Even if a divinity inspires an understanding, even if a divinity inspires a furthered development of understanding, communication and inspiration by that divinity is limited by (the limits of) human language. Even if a divinity provides what amounts to transcribed words, those words are not sufficient for - and are not identical to - human understanding, certainly inasmuch as words themselves very often do not assure immediate understanding on the part of those exposed to the words.

The fact that Paul or anyone else refers to or utilizes expressions authored previously (even by other human persons and regardless of the status of those persons) does not contradict or preclude the actuality of inspiration, even divine inspiration.


''The gospel I preached is not devised by man'' excludes anything that may have been ''devised by man'' regardless of who is preaching it. That many others may have preached 'the gospel'' just kicks the can down the road.

If whatever is preached or taught is linked to ideas or concepts that have been devised by man, the claim that ''the gospel I preached is not devised by man'' is false.
 
#3. Acts 26:14: “And when we were all fallen to the earth, I heard a voice speaking unto me, and saying in the Hebrew tongue, Saul, Saul, why persecutest thou me? it is hard for thee to kick against the pricks.”

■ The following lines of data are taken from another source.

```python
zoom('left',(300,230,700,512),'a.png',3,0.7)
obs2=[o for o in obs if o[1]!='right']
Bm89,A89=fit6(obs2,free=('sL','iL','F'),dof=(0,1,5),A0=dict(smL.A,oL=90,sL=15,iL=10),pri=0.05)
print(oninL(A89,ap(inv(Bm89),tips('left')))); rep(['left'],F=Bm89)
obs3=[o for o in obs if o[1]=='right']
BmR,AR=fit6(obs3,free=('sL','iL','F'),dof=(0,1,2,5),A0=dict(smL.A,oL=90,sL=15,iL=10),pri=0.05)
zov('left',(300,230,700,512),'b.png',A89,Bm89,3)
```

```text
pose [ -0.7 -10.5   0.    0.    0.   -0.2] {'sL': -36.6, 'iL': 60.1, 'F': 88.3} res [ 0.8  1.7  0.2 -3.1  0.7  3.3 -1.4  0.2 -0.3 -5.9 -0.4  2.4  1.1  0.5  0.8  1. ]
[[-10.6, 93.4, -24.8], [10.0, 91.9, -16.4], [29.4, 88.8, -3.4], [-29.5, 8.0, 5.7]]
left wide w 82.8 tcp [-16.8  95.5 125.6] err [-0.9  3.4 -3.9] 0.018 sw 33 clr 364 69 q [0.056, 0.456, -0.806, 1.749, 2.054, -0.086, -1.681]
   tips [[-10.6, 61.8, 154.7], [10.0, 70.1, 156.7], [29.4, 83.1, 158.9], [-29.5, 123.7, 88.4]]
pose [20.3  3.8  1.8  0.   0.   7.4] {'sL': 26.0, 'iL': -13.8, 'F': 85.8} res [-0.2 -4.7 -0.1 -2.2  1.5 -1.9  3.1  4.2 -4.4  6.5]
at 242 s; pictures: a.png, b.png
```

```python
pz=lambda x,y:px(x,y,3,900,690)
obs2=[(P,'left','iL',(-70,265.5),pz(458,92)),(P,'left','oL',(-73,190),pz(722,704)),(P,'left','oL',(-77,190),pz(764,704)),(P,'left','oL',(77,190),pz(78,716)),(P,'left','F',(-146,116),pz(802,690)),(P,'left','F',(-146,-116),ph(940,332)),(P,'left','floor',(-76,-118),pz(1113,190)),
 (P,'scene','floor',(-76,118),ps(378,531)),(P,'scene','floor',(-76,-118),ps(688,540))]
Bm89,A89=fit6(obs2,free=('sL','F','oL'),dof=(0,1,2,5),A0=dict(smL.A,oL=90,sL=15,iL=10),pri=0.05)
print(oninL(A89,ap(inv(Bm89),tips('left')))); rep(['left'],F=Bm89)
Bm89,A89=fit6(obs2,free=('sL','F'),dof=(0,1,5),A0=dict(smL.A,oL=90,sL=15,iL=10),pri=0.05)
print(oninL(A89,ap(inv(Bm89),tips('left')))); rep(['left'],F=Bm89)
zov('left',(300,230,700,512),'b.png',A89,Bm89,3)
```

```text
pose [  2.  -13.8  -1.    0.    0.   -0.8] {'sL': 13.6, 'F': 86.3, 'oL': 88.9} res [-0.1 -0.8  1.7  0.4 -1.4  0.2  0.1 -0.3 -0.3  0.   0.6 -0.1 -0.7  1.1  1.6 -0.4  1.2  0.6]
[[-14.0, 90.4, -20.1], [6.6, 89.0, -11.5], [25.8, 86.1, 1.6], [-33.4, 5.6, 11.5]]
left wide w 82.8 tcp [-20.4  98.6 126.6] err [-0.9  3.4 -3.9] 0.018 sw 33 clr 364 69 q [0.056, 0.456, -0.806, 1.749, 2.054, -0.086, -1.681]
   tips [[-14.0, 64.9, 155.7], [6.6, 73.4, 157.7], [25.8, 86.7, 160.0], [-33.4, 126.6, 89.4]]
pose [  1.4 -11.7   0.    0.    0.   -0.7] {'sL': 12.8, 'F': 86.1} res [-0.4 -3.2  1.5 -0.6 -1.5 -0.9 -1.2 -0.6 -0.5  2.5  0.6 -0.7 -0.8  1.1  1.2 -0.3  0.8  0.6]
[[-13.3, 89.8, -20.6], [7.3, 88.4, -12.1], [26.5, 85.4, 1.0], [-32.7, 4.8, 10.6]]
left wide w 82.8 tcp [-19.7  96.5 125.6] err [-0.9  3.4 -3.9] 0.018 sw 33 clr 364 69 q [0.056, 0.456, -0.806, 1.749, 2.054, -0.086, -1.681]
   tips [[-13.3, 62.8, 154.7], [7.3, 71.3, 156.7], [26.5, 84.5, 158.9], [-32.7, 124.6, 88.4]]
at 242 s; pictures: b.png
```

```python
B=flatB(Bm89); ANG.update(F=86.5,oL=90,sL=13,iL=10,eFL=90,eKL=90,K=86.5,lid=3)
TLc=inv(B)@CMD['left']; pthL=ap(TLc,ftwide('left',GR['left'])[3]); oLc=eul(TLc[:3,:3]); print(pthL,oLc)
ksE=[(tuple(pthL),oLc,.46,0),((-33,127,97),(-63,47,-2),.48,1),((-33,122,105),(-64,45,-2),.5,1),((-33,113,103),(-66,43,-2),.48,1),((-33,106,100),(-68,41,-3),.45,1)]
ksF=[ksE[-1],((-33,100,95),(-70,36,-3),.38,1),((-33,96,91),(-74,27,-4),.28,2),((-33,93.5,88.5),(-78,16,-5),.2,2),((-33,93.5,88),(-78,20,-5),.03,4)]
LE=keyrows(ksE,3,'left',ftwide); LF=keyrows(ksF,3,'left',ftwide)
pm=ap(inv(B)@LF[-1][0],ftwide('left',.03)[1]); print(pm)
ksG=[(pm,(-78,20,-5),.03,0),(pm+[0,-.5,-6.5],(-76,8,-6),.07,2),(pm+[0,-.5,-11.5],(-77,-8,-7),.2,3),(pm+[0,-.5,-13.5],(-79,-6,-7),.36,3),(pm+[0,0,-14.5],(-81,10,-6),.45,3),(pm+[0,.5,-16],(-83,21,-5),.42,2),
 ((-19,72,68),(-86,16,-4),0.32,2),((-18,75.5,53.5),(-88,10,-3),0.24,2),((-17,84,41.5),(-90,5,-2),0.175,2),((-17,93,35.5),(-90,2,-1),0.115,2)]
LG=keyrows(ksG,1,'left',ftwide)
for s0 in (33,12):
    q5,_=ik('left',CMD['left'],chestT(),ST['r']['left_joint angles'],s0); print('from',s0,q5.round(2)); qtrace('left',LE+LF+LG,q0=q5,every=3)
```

This unusual phrase is a direct quote from line 1624 of the Greek tragedy Agamemnon by Aischylos.
This is likewise not exactly a quotation, and likely not a reference. The line in the play is "Do not kick against the goads lest you strike to your own hurt."

Apparently the author of the article took some liberties of his own, yet It doesn't appear to make much difference to the meaning of the verse;
''And when we had all fallen to the earth, I heard a voice speaking unto me, and saying in the Hebrew tongue, ‘Saul, Saul, why persecutest thou Me? It is hard for thee to kick against the goads.’'' - KJ



Quote:
''One thing that many people do not know about the New Testament is that it actually contains several direct quotes from certain ancient Greek writers. In fact, there are a total of at least five quotes from four different Greek writers found throughout the pages of the New Testament. The following is a list of all of all the known quotations.''

The verses are given in full with the quotations written in bold:


#1 and #2. Acts 17:27-28: “That they should seek the Lord, if haply they might feel after him, and find him, though he be not far from every one of us: For in him we live, and move, and have our being; as certain also of your own poets have said, For we are also his offspring.“
"For we are also his offspring", is the quotation? Peter is preaching to an Athenian audience and quotes a Greek poet? That seems like a very likely thing to do in fact... "For in you we live and move and have our being" is more of a reference than a quotation - it reverses the sense of the original line.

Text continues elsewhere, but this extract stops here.